X
Business

IBM SMB One Year Later: Expressing SMB Needs

Customers and partners dealing with IBM marvel at the breadth and depth of what it offers and the vastness of the company. It can provide hardware, software, and middleware, plus a full range of services for just about any type of company in as many as 233 territories.
Written by Nigel Montgomery, Contributor

Customers and partners dealing with IBM marvel at the breadth and depth of what it offers and the vastness of the company. It can provide hardware, software, and middleware, plus a full range of services for just about any type of company in as many as 233 territories. But those same customers and partners also marvel out how IBM operates a bunch of disparate and often conflicting companies, nominally couched under a single brand name.

As a customer, it’s hard to know which group to approach for assistance or even which is actually responsible for the overall relationship with your business. If you’re a very big company, the model is clear. As a named account, you know exactly how to engage because you’ve got one contact point. But for everyone else, especially those classed in the Small and Midsize Business (SMB) category (companies between 100 and 1,000 employees), IBM has always been a bit of a labyrinth. Now, IBM’s SMB group is trying to change all that.

The Bottom Line: IBM’s new approach to SMBs is of significant benefit to its customers, greatly simplifying what has sometimes been a tortuous engagement process.

What It Means: IBM SMB acts like a territory, comprising all of the groups that might be in a territory like the UK and Ireland, including Software Group, Global Services, Personal Computing, and Global Finance. Although most of its SMB revenue (60%) is derived from outside the United States, IBM SMB is a virtual group placed within the regions, comprising more than 3,000 representatives specifically focused on SMB, with dotted-line responsibility to the SMB group management.

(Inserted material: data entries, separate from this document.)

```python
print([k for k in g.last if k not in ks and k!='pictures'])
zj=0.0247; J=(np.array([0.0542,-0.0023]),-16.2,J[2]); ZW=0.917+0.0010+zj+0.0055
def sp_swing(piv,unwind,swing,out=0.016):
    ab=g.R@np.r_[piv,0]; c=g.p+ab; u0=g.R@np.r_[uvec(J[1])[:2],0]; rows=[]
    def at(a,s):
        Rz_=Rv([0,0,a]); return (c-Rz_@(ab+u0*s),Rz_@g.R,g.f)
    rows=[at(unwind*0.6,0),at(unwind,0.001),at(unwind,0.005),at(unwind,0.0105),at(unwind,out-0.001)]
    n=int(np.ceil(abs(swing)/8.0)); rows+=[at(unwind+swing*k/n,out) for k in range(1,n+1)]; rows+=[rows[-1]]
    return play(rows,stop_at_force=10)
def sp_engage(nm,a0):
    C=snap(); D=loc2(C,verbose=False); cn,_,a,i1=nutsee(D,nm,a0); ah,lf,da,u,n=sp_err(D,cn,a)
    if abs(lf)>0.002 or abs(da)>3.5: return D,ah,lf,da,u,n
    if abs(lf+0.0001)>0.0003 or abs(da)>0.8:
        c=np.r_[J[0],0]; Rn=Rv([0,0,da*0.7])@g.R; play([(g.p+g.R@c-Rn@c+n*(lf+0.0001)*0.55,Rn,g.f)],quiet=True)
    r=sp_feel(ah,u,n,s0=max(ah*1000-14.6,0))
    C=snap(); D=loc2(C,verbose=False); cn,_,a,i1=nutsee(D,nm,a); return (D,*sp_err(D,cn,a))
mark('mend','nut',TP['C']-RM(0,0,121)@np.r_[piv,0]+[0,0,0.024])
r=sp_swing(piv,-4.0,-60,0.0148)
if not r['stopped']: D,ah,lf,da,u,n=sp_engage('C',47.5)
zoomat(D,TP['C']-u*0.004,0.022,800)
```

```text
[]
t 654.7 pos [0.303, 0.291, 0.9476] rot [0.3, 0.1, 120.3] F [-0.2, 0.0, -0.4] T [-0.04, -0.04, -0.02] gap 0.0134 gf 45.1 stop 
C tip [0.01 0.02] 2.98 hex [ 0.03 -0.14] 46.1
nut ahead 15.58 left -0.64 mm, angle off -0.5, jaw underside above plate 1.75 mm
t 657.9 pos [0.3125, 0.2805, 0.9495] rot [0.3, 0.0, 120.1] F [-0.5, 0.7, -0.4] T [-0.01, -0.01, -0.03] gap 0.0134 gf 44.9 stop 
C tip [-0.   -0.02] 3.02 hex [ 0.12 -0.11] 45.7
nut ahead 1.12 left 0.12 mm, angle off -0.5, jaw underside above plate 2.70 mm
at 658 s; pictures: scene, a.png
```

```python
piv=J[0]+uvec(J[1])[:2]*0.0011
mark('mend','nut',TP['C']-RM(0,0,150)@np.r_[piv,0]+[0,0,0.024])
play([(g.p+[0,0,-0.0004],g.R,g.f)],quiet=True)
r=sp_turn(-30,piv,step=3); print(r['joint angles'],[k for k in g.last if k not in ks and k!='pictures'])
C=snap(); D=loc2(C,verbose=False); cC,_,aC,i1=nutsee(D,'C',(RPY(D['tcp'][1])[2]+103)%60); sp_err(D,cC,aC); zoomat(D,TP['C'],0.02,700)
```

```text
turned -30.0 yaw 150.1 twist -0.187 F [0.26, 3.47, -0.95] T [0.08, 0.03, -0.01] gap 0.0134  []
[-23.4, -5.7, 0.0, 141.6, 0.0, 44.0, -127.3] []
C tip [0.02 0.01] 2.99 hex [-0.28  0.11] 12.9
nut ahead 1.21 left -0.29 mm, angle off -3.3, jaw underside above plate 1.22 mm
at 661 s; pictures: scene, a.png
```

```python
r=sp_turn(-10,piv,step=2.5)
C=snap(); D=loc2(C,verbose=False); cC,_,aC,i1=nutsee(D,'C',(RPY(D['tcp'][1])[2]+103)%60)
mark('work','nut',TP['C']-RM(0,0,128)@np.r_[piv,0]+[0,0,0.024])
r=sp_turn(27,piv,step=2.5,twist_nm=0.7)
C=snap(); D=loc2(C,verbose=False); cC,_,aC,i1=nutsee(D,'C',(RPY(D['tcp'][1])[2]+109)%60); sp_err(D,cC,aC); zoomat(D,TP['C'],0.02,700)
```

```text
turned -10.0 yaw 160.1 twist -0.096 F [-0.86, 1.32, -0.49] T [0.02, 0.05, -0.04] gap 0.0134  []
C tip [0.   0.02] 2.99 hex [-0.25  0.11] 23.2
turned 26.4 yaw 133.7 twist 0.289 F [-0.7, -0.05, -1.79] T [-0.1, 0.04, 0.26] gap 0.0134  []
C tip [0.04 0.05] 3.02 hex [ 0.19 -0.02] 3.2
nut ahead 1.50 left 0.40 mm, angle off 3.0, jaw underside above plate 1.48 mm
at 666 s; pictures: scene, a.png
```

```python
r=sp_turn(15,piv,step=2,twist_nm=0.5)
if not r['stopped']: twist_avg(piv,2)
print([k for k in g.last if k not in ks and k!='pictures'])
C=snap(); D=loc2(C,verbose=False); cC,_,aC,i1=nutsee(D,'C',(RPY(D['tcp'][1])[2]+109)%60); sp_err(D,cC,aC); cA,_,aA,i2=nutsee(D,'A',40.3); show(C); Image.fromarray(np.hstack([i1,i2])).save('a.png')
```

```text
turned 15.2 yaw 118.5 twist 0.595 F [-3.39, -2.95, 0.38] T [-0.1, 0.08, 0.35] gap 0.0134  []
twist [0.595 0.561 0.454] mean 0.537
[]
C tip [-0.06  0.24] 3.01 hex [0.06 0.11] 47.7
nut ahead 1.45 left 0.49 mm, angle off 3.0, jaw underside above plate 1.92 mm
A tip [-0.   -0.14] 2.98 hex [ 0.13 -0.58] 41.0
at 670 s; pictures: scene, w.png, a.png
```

IBM SMB has also rightsized the marketing of on demand, although in fairness this is true of all of IBM. on demand was overhyped to the point of incredulity, a fact that the company realizes. It now includes on demand as a favored approach to reduce Total Cost of Ownership (TCO), but not as the only way to provide products.

IBM is investing approximately $500M in the go-to-market strategy for SMB. Part of this investment includes the Express products, which are rolling out thick and fast through 2004. Express is really a prepackaged product for a specific need, designed and developed for midsize companies and delivered through the Independent Software Vendor (ISV) and reseller channel. The only problem is that these products are not available everywhere. According to IBM, in some regions, including Europe, the Middle East, and Africa (EMEA), a number of the Express products, including the new PeopleSoft World Express, are not being made available any time soon.

Recommendation: If you fall within IBM’s SMB criteria, check to see if there is an Express product on its way before licensing anything. It may suit you better to wait, as Express prices are dramatically lower.

Conclusion: With IBM SMB’s obvious focus on the Express products, it will need to make its intentions a little clearer to customers and partners around the globe in order to consistently grow. But overall, IBM is taking the SMB market very seriously--as it should--given that it’s the fastest growing sector with a total IT market, worth in excess of $200B (possibly 500,000 companies). The simplification of its messaging, licencing, and pricing options is bound to benefit customers.